Grace was about to argue when there was a knock on Paul’s office door. Gavin was waiting on the other side when she opened it. “He’s on the phone.”
“Grace—” Paul started, but she ignored him, racing down the hall and back to the conference room, the two men following behind her. Zooey had arrived, already trying to trace
the call as Maggie hurried over to her.
“Grace, I’m not so sure this is a good idea,” Paul said. “Maybe Maggie should—”
“Maybe Maggie shouldn’t,” Maggie said, shooting Paul a quelling look. “She’s the only one he’s going to engage with, Paul. She’s the anchor here.”
Paul folded his arms across his chest, looking torn. “Fine. Let’s see if we can get an actual trace this time, Zooey?”
“It’s hard, with the signal bouncing all over, boss,” Zooey explained as Maggie pulled Grace aside.
“Okay, remember what I said,” Maggie directed. “He’s out of his depth here. He needs to be dealt with delicately. Don’t show your anger.”
Grace nodded, her heart hammering in her chest. Dorothy’s life was on the line. She couldn’t screw this up.
“You can do this,” Gavin said behind her.

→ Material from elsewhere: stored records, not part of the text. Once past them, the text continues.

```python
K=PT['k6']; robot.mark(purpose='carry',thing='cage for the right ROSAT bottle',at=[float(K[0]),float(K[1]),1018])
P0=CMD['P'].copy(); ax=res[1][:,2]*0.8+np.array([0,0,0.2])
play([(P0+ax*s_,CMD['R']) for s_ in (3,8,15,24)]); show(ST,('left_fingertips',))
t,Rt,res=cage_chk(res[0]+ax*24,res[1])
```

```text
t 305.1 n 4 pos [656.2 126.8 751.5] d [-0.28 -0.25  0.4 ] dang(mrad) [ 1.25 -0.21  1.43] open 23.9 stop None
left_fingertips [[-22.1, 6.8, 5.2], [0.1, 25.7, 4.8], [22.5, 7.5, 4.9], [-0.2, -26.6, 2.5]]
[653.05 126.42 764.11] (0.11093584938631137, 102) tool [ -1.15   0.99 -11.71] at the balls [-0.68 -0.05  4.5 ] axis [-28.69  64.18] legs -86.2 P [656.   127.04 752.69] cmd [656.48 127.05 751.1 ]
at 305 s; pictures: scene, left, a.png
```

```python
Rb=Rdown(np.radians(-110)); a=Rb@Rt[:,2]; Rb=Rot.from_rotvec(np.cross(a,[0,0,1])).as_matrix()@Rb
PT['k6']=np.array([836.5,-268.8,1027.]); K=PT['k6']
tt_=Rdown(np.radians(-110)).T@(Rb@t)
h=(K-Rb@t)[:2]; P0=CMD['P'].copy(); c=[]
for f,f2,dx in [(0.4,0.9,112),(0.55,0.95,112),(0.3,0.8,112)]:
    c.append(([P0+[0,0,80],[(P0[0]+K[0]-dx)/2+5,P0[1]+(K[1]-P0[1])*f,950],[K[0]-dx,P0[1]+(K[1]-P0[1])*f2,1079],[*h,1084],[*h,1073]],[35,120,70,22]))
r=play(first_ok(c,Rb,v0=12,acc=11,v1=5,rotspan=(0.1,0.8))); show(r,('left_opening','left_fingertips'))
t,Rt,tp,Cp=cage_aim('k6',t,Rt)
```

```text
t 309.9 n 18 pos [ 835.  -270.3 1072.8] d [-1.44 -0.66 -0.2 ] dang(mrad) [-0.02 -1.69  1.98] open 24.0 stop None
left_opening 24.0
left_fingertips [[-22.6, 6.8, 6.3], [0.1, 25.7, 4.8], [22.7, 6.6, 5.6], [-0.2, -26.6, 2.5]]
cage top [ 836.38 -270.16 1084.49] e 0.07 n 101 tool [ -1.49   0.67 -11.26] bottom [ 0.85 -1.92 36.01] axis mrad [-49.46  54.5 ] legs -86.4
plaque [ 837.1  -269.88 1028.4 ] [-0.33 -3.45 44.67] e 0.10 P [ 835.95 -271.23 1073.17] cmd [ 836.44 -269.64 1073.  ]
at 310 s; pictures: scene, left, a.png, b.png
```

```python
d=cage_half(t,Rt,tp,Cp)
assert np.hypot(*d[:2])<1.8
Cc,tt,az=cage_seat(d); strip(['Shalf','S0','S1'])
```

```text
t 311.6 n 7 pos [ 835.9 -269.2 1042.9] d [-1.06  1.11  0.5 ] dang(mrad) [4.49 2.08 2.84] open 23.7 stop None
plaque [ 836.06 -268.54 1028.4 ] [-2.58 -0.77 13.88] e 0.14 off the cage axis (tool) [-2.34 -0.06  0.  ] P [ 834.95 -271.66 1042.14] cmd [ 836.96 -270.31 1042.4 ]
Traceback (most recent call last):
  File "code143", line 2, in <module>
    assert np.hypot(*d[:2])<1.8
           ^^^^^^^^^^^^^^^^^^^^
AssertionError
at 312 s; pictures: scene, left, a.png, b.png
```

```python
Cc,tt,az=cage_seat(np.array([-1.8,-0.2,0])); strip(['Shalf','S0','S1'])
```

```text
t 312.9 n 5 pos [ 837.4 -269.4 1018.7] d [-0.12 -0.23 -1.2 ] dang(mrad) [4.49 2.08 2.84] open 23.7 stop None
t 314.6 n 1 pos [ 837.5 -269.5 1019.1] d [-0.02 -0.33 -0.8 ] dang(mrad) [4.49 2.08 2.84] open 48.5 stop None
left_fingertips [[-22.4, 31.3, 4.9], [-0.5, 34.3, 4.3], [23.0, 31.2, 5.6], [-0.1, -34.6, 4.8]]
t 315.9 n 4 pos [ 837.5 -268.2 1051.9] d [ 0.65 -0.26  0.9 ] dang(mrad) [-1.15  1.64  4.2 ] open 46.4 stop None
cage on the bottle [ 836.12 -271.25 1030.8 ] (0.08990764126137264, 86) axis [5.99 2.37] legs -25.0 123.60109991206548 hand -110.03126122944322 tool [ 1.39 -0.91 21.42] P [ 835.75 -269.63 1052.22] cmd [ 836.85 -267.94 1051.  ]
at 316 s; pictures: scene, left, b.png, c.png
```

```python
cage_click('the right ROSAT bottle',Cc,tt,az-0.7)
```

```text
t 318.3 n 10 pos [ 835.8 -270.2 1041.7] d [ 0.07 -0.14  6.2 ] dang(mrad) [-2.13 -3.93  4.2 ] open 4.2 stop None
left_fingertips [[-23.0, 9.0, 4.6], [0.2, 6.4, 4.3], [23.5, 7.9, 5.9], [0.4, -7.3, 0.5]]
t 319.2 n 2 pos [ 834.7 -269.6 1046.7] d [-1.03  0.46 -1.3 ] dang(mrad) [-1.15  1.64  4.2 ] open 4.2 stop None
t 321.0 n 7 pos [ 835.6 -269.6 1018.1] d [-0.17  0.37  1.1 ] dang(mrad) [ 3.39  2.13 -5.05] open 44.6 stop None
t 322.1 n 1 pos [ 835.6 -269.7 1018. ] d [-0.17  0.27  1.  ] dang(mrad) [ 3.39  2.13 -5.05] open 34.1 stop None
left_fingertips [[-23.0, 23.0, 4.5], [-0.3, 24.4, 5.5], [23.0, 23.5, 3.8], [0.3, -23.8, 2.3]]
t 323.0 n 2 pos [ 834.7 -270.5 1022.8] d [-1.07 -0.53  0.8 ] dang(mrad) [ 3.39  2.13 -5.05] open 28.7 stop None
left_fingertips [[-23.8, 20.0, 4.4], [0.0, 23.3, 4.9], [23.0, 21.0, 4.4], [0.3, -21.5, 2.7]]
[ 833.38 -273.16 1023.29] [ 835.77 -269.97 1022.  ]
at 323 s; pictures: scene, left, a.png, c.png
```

She took a deep, steadying breath and hit the speaker button on the phone.
“Carthage,” she said.
“Once again, someone’s got hurt because you’re too caught up in your world to notice anything or anyone else,” he spat, his anger dripping off his voice like bitter molasses.
“Have you hurt Dorothy?” Grace asked, trying as hard as she could to keep the rage out of her words.
“I was talking about that agent of yours,” Carthage sneered. “Walker, was it?” He tutted. “He got in my way. He was quite determined. Very noble. I hope I didn’t mess up his face too much. But maybe he’ll get a pity fuck out of you, if he’s a good boy.”
Grace bit the inside of her lip, refusing to glance over at Gavin, even though she wanted to.
“Is Dorothy okay?” she asked.
“She’s a screamer,” Carthage said, and there was a delighted, sickening double entendre to his words.
Grace’s stomach clenched, her fingers curling into fists. “If you’ve raped her—” she started, only to be cut off with his cruel laughter. The sound curled around Grace like a tentacle. She could barely stand it, the feeling of being trapped, of the world tightening around her, no room to breathe or run.